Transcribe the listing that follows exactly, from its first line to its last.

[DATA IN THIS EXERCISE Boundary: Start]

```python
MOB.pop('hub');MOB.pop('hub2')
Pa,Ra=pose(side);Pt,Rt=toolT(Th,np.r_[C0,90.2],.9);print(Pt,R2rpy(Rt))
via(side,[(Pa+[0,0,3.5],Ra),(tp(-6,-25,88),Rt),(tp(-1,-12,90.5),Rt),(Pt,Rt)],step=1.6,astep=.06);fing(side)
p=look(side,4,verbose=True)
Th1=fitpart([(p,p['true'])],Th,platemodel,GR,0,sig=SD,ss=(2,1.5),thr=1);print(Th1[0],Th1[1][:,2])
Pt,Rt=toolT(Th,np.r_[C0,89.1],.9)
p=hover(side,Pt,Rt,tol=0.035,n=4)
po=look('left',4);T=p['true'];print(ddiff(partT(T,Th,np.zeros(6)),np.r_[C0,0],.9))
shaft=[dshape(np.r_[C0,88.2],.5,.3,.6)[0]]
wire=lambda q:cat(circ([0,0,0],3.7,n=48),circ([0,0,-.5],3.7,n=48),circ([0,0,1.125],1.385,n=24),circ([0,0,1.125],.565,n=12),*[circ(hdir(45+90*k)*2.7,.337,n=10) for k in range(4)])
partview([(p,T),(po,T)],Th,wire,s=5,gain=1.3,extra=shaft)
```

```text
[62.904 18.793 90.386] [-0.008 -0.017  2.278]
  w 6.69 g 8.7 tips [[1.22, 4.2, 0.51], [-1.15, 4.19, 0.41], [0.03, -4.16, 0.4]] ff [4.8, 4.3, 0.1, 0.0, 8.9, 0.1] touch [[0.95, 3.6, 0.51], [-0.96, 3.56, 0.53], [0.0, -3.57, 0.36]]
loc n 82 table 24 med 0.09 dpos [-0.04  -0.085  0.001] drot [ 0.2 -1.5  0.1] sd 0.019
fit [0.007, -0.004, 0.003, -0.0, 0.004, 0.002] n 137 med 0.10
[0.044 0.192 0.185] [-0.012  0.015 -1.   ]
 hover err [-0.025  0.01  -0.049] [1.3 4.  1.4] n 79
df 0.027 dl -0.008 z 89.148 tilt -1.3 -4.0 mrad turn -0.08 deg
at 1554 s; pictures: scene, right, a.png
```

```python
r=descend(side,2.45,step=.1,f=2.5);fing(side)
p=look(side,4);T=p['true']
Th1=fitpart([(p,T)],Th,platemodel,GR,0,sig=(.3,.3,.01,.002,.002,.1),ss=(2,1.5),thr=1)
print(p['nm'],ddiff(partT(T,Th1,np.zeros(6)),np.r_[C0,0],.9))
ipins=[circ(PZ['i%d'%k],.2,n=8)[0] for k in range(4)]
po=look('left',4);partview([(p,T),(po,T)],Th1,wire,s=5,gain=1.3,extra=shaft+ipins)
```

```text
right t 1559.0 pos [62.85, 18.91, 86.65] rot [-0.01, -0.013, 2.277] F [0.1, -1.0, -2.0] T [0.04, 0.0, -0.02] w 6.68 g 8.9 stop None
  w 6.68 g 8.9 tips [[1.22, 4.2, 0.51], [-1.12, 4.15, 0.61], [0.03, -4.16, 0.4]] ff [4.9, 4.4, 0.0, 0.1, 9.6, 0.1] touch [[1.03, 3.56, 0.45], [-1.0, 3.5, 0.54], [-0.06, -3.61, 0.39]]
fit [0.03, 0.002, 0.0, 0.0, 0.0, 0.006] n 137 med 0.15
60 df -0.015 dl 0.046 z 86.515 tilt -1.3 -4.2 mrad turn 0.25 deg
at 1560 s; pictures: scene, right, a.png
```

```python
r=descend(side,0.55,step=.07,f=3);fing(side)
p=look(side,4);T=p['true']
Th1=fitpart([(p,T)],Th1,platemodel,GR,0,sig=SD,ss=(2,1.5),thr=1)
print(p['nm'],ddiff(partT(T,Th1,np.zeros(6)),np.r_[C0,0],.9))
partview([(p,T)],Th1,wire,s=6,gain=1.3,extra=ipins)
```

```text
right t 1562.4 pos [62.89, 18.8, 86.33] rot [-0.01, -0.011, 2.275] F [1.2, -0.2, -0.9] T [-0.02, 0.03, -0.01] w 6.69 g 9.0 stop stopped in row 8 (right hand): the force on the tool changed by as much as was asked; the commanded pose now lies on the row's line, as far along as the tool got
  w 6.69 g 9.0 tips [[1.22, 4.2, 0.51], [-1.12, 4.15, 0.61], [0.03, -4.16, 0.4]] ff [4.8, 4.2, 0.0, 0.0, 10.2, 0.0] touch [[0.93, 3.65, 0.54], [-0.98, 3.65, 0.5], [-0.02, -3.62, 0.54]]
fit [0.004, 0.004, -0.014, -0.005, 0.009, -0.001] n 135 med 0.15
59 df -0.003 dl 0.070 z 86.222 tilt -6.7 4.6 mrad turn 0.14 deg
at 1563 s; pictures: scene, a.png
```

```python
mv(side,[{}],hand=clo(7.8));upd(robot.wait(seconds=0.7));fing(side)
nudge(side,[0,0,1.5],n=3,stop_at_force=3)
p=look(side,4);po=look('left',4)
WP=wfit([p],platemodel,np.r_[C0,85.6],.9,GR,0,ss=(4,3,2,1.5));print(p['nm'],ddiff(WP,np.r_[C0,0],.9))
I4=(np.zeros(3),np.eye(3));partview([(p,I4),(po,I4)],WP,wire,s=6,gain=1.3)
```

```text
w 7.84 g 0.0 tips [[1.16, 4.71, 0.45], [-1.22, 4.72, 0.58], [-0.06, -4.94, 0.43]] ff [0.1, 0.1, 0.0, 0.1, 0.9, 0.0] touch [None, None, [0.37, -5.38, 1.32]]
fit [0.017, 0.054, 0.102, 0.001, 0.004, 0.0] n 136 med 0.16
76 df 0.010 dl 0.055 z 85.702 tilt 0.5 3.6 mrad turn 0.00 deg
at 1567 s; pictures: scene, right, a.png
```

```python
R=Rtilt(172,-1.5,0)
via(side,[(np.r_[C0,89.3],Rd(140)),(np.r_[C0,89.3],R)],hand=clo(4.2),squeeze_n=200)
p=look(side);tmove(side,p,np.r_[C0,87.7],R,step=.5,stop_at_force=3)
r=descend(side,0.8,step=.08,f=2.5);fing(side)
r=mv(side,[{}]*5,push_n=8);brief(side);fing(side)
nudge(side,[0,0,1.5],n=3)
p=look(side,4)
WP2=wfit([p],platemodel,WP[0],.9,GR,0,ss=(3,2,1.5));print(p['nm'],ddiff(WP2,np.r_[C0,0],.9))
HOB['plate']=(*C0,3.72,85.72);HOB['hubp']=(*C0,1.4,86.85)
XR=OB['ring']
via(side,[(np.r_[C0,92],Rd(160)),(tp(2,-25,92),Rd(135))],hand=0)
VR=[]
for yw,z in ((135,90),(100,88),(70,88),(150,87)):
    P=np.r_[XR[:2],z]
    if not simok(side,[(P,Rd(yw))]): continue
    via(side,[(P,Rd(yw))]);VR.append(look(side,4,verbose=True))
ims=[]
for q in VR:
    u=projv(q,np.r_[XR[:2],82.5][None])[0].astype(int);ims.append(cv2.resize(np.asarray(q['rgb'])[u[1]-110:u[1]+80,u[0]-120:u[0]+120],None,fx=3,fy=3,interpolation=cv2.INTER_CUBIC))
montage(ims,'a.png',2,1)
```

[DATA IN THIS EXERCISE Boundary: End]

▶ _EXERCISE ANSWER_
```python
MOB.pop('hub');MOB.pop('hub2')
Pa,Ra=pose(side);Pt,Rt=toolT(Th,np.r_[C0,90.2],.9);print(Pt,R2rpy(Rt))
via(side,[(Pa+[0,0,3.5],Ra),(tp(-6,-25,88),Rt),(tp(-1,-12,90.5),Rt),(Pt,Rt)],step=1.6,astep=.06);fing(side)
p=look(side,4,verbose=True)
Th1=fitpart([(p,p['true'])],Th,platemodel,GR,0,sig=SD,ss=(2,1.5),thr=1);print(Th1[0],Th1[1][:,2])
Pt,Rt=toolT(Th,np.r_[C0,89.1],.9)
p=hover(side,Pt,Rt,tol=0.035,n=4)
po=look('left',4);T=p['true'];print(ddiff(partT(T,Th,np.zeros(6)),np.r_[C0,0],.9))
shaft=[dshape(np.r_[C0,88.2],.5,.3,.6)[0]]
wire=lambda q:cat(circ([0,0,0],3.7,n=48),circ([0,0,-.5],3.7,n=48),circ([0,0,1.125],1.385,n=24),circ([0,0,1.125],.565,n=12),*[circ(hdir(45+90*k)*2.7,.337,n=10) for k in range(4)])
partview([(p,T),(po,T)],Th,wire,s=5,gain=1.3,extra=shaft)
```

```text
[62.904 18.793 90.386] [-0.008 -0.017  2.278]
  w 6.69 g 8.7 tips [[1.22, 4.2, 0.51], [-1.15, 4.19, 0.41], [0.03, -4.16, 0.4]] ff [4.8, 4.3, 0.1, 0.0, 8.9, 0.1] touch [[0.95, 3.6, 0.51], [-0.96, 3.56, 0.53], [0.0, -3.57, 0.36]]
loc n 82 table 24 med 0.09 dpos [-0.04  -0.085  0.001] drot [ 0.2 -1.5  0.1] sd 0.019
fit [0.007, -0.004, 0.003, -0.0, 0.004, 0.002] n 137 med 0.10
[0.044 0.192 0.185] [-0.012  0.015 -1.   ]
 hover err [-0.025  0.01  -0.049] [1.3 4.  1.4] n 79
df 0.027 dl -0.008 z 89.148 tilt -1.3 -4.0 mrad turn -0.08 deg
at 1554 s; pictures: scene, right, a.png
```

```python
r=descend(side,2.45,step=.1,f=2.5);fing(side)
p=look(side,4);T=p['true']
Th1=fitpart([(p,T)],Th,platemodel,GR,0,sig=(.3,.3,.01,.002,.002,.1),ss=(2,1.5),thr=1)
print(p['nm'],ddiff(partT(T,Th1,np.zeros(6)),np.r_[C0,0],.9))
ipins=[circ(PZ['i%d'%k],.2,n=8)[0] for k in range(4)]
po=look('left',4);partview([(p,T),(po,T)],Th1,wire,s=5,gain=1.3,extra=shaft+ipins)
```

```text
right t 1559.0 pos [62.85, 18.91, 86.65] rot [-0.01, -0.013, 2.277] F [0.1, -1.0, -2.0] T [0.04, 0.0, -0.02] w 6.68 g 8.9 stop None
  w 6.68 g 8.9 tips [[1.22, 4.2, 0.51], [-1.12, 4.15, 0.61], [0.03, -4.16, 0.4]] ff [4.9, 4.4, 0.0, 0.1, 9.6, 0.1] touch [[1.03, 3.56, 0.45], [-1.0, 3.5, 0.54], [-0.06, -3.61, 0.39]]
fit [0.03, 0.002, 0.0, 0.0, 0.0, 0.006] n 137 med 0.15
60 df -0.015 dl 0.046 z 86.515 tilt -1.3 -4.2 mrad turn 0.25 deg
at 1560 s; pictures: scene, right, a.png
```

```python
r=descend(side,0.55,step=.07,f=3);fing(side)
p=look(side,4);T=p['true']
Th1=fitpart([(p,T)],Th1,platemodel,GR,0,sig=SD,ss=(2,1.5),thr=1)
print(p['nm'],ddiff(partT(T,Th1,np.zeros(6)),np.r_[C0,0],.9))
partview([(p,T)],Th1,wire,s=6,gain=1.3,extra=ipins)
```

```text
right t 1562.4 pos [62.89, 18.8, 86.33] rot [-0.01, -0.011, 2.275] F [1.2, -0.2, -0.9] T [-0.02, 0.03, -0.01] w 6.69 g 9.0 stop stopped in row 8 (right hand): the force on the tool changed by as much as was asked; the commanded pose now lies on the row's line, as far along as the tool got
  w 6.69 g 9.0 tips [[1.22, 4.2, 0.51], [-1.12, 4.15, 0.61], [0.03, -4.16, 0.4]] ff [4.8, 4.2, 0.0, 0.0, 10.2, 0.0] touch [[0.93, 3.65, 0.54], [-0.98, 3.65, 0.5], [-0.02, -3.62, 0.54]]
fit [0.004, 0.004, -0.014, -0.005, 0.009, -0.001] n 135 med 0.15
59 df -0.003 dl 0.070 z 86.222 tilt -6.7 4.6 mrad turn 0.14 deg
at 1563 s; pictures: scene, a.png
```

```python
mv(side,[{}],hand=clo(7.8));upd(robot.wait(seconds=0.7));fing(side)
nudge(side,[0,0,1.5],n=3,stop_at_force=3)
p=look(side,4);po=look('left',4)
WP=wfit([p],platemodel,np.r_[C0,85.6],.9,GR,0,ss=(4,3,2,1.5));print(p['nm'],ddiff(WP,np.r_[C0,0],.9))
I4=(np.zeros(3),np.eye(3));partview([(p,I4),(po,I4)],WP,wire,s=6,gain=1.3)
```

```text
w 7.84 g 0.0 tips [[1.16, 4.71, 0.45], [-1.22, 4.72, 0.58], [-0.06, -4.94, 0.43]] ff [0.1, 0.1, 0.0, 0.1, 0.9, 0.0] touch [None, None, [0.37, -5.38, 1.32]]
fit [0.017, 0.054, 0.102, 0.001, 0.004, 0.0] n 136 med 0.16
76 df 0.010 dl 0.055 z 85.702 tilt 0.5 3.6 mrad turn 0.00 deg
at 1567 s; pictures: scene, right, a.png
```

```python
R=Rtilt(172,-1.5,0)
via(side,[(np.r_[C0,89.3],Rd(140)),(np.r_[C0,89.3],R)],hand=clo(4.2),squeeze_n=200)
p=look(side);tmove(side,p,np.r_[C0,87.7],R,step=.5,stop_at_force=3)
r=descend(side,0.8,step=.08,f=2.5);fing(side)
r=mv(side,[{}]*5,push_n=8);brief(side);fing(side)
nudge(side,[0,0,1.5],n=3)
p=look(side,4)
WP2=wfit([p],platemodel,WP[0],.9,GR,0,ss=(3,2,1.5));print(p['nm'],ddiff(WP2,np.r_[C0,0],.9))
HOB['plate']=(*C0,3.72,85.72);HOB['hubp']=(*C0,1.4,86.85)
XR=OB['ring']
via(side,[(np.r_[C0,92],Rd(160)),(tp(2,-25,92),Rd(135))],hand=0)
VR=[]
for yw,z in ((135,90),(100,88),(70,88),(150,87)):
    P=np.r_[XR[:2],z]
    if not simok(side,[(P,Rd(yw))]): continue
    via(side,[(P,Rd(yw))]);VR.append(look(side,4,verbose=True))
ims=[]
for q in VR:
    u=projv(q,np.r_[XR[:2],82.5][None])[0].astype(int);ims.append(cv2.resize(np.asarray(q['rgb'])[u[1]-110:u[1]+80,u[0]-120:u[0]+120],None,fx=3,fy=3,interpolation=cv2.INTER_CUBIC))
montage(ims,'a.png',2,1)
```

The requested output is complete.